Decía que la última vez que visité La Campanera los pandilleros habían borrado los placazos. Y no es poca cosa. En los últimos tres años he visitado esa colonia con relativa frecuencia (publiqué una crónica titulada Vivir en La Campanera), y ni siquiera durante la fase más agresiva de su militarización –en la primera mitad de 2010– las paredes estuvieron libres de las pintadas que explicitan la territorialidad. Ni el Ejército se atrevía a tocar esos grafitos. Los seguramente escasísimos lectores de El Faro que viven en lo que cariñosamente me gusta llamar el bajomundo bien sabrán lo que los placazos significan para una pandilla y lo que supone borrarlos.
Le tregua y el consecuente proceso de paz han permitido estos cambios en apariencia mínimos, pero, para valorarlos en su justa medida, hay que ponerse en el pellejo de quienes conviven día a día con los pandilleros allá abajo, en las comunidades empobrecidas.
Casi siempre quienes opinamos-valoramos-pontificamos sobre los beneficios o no del proceso somos personas alejadas del problema. Resulta fácil y superficial desahogarse frente una computadora en un despacho aireacondicionado o en un plató de televisión, citar a gurús extranjeros o hacer estériles paralelismos con las mafias rusa o siciliana, sin siquiera intentar acercarse con humildad al bajomundo y preguntar a quienes más y mejor conocen el problema. Esto aplica tanto para el docto columnista del poderoso diario de tirada nacional, como para el que anónimo comentarista en Facebook o Twitter desde su residencial amurallada.
No me malinterpreten. No doy a los placazos borrados de La Campanera más importancia de la que tienen. Es algo aislado que no sirve para sacar conclusiones sobre un fenómeno tan complejo como el de las pandillas. De hecho, en las colonias aledañas, controladas también por el Barrio 18, no se ha replicado la iniciativa.

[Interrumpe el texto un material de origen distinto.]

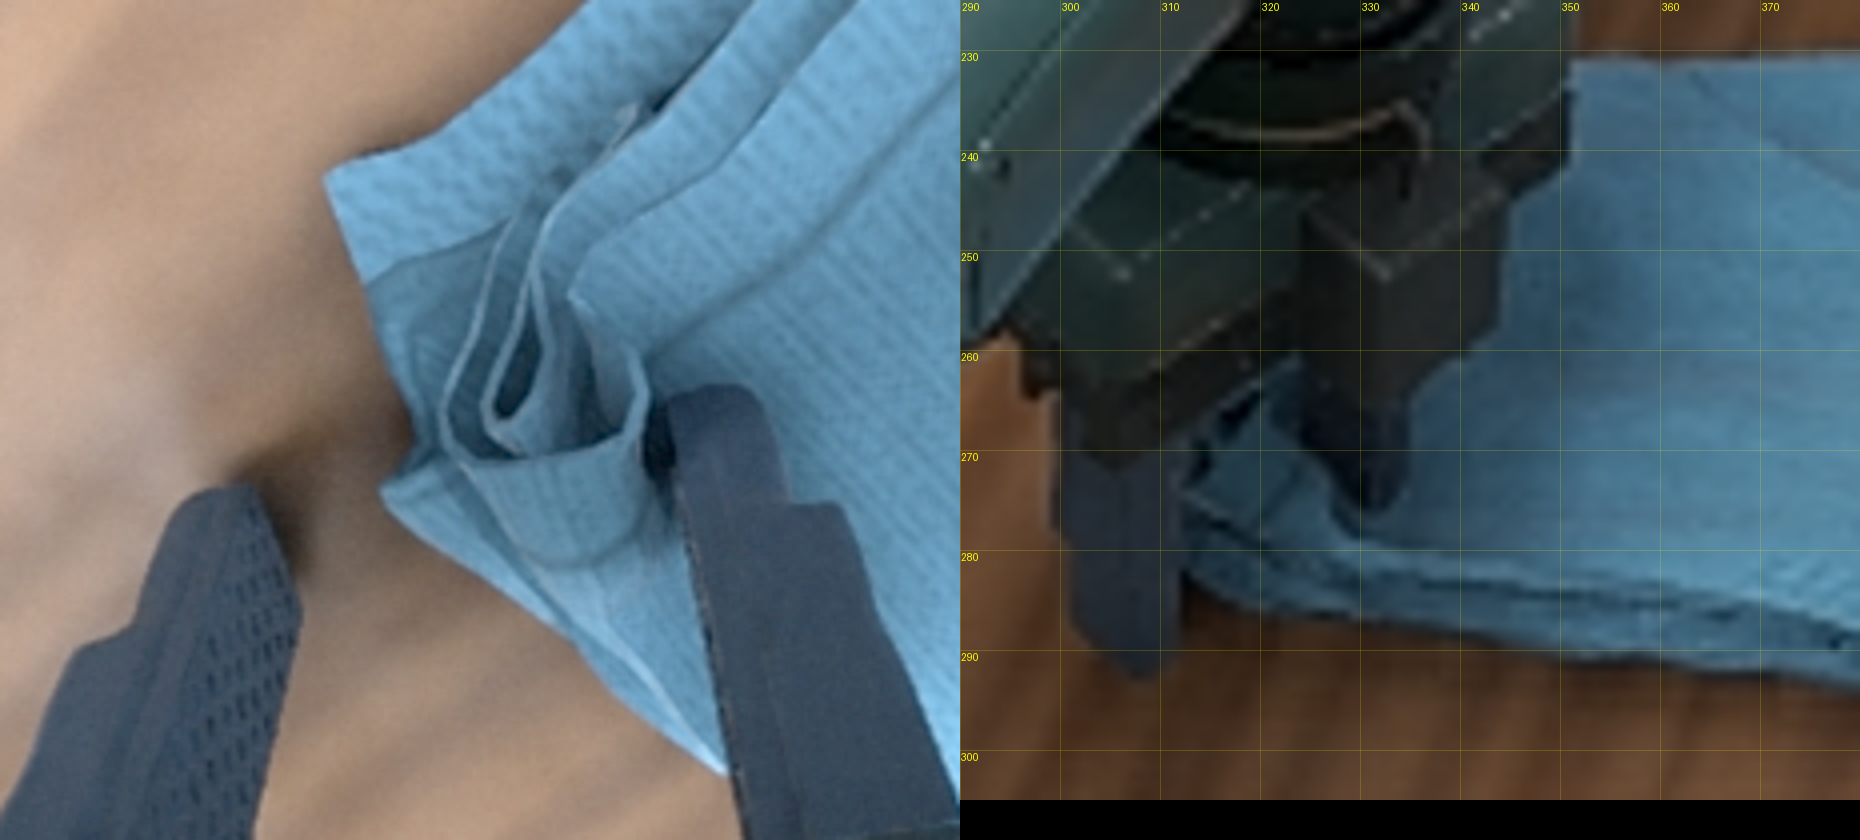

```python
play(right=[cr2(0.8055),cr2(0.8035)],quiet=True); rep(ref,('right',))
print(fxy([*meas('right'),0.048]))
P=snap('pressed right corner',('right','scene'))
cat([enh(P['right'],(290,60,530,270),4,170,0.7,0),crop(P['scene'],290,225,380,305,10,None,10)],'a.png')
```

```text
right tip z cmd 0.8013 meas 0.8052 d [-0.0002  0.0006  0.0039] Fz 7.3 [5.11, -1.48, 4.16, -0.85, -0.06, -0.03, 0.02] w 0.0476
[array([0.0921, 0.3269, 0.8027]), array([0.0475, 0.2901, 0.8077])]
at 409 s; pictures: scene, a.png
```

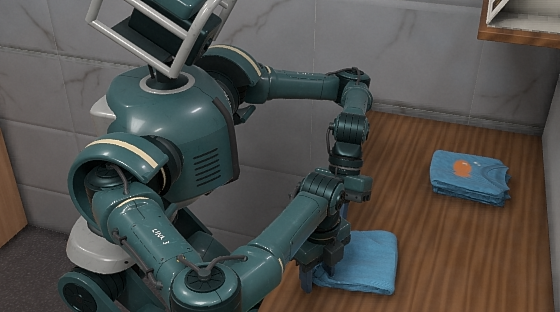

En el otro lado de la balanza, en las últimas semanas he visitado también un cantón ignoto situado en el departamento de Cuscatlán en el que la Mara Salvatrucha-13 ha aprovechado la tregua para instalar una clica, y con ella, la estructura de terror que implantan allá donde llegan. Sacar conclusiones sonoras de la primera anécdota sería tan torpe como extraerlas de la segunda.
¿La tregua ha beneficiado allá abajo, donde más se sufre a los pandilleros? En las últimas semanas he tratado de ensayar una respuesta, pero no de boca de comisionados, funcionarios o analistas del altomundo salvadoreño, sino de boca de líderes comunales o de simples residentes de comunidades afectadas en distintos puntos del país. Mi libreta ha quedado salpicada de apuntes y valoraciones que ahora trato de resumir:
1) Desde el 8 de marzo –día en el que el Gobierno de Mauricio Funes sacó del penal de máxima seguridad a los líderes de las dos pandillas, y con ello se activó la tregua– hay menos muertos y menos desaparecidos. Y sí, al atenuarse la guerra entre las pandillas, los propios pandilleros son los que menos bajas están teniendo, pero también han dejado de morir policías (y sus familiares), soldados (y sus familiares), cobradores y motoristas de buses y microbuses (y sus familiares), custodios (y sus familiares)…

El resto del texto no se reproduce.